Truckers Come to 11th-Hour Rescue in Big Fundraiser

OTTAWA — Trucks For Change Network to the rescue!
That’s how the Multiple Sclerosis (MS) Society, Ottawa Chapter, felt recently after one of its major fundraising events was saved at the last minute by a couple of fast-thinking, goodhearted carriers.
Here’s the scene: The Society’s annual fundraising marathon, between Ottawa and Cornwall. The 2012 version of the event — on Aug. 11 and 12 — marked the marathon’s 23rd year and drew nearly 600 cyclists.
Here’s the problem:  The event is growing so much, organizers had to change its venue.  The old route was simply too small to accommodate all the bikes.

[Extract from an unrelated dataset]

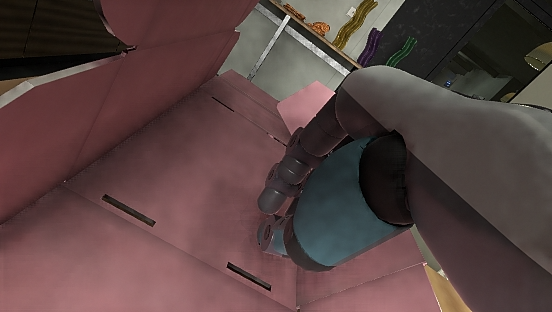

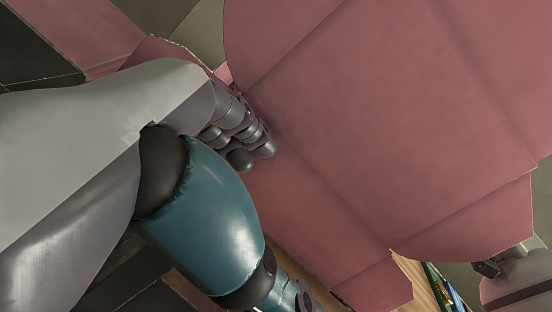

So they decided to offer cyclists a choice: A 75-km route or a 110-km route. There was also a one-day or two-day option. For those who chose the 75-km ride or the one-day ride, the event organizers had to wrangle several hundred bicycles to a starting point somewhere between Cornwall and the nation’s Capital. Also, another bunch of bikes had to find their way back to Ottawa.
A local trucker was all set up to provide the transportation.

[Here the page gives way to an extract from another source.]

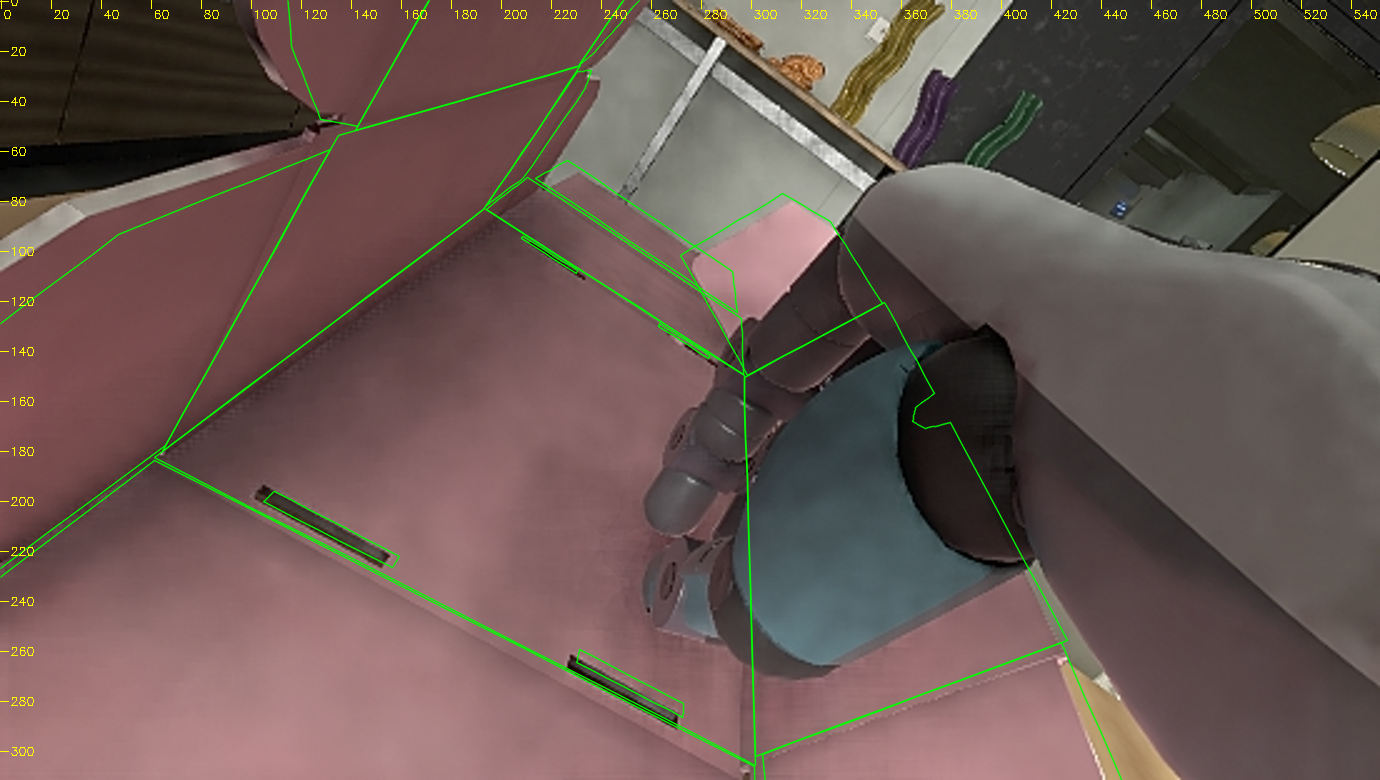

However, at the last minute, for some reason Mr. Local Trucker backed out.
Luckily, the Society’s Director Leanne Anderson had heard about Trucks for Change Network.
Trucks for Change Network is like a not-for-profit load board linking charities with carriers who want to help out in their communities. When a charity needs something shipped, Trucks for Change Network posts it on its online program, allowing their carrier members to view the request and decide if they have the capacity to help.
“A lot of this stuff was happening prior to us being around, but it was happening less efficiently. We are organizing the charity request process to make it more efficient,” explains Trucks For Change Network Founder and President Pete Dalmazzi, who launched the organization last year.
Anderson called Dalmazzi on a Friday and by Monday, two Trucks For Change Network member companies — Kriska Transport and Harland-Veinotte — had stepped up.
“It was a really quick response,” Anderson says.
A Kriska truckcarried bikes back to the start line in Ottawa on Saturday and Harland-Veinotte took the bikes Sunday morning to where the cyclists congregated for the start of the shorter of the two marathons. Both carriers donated their time and trucks.
Comments Anderson: “When these trucking companies stepped up and said they could help it was a huge relief.”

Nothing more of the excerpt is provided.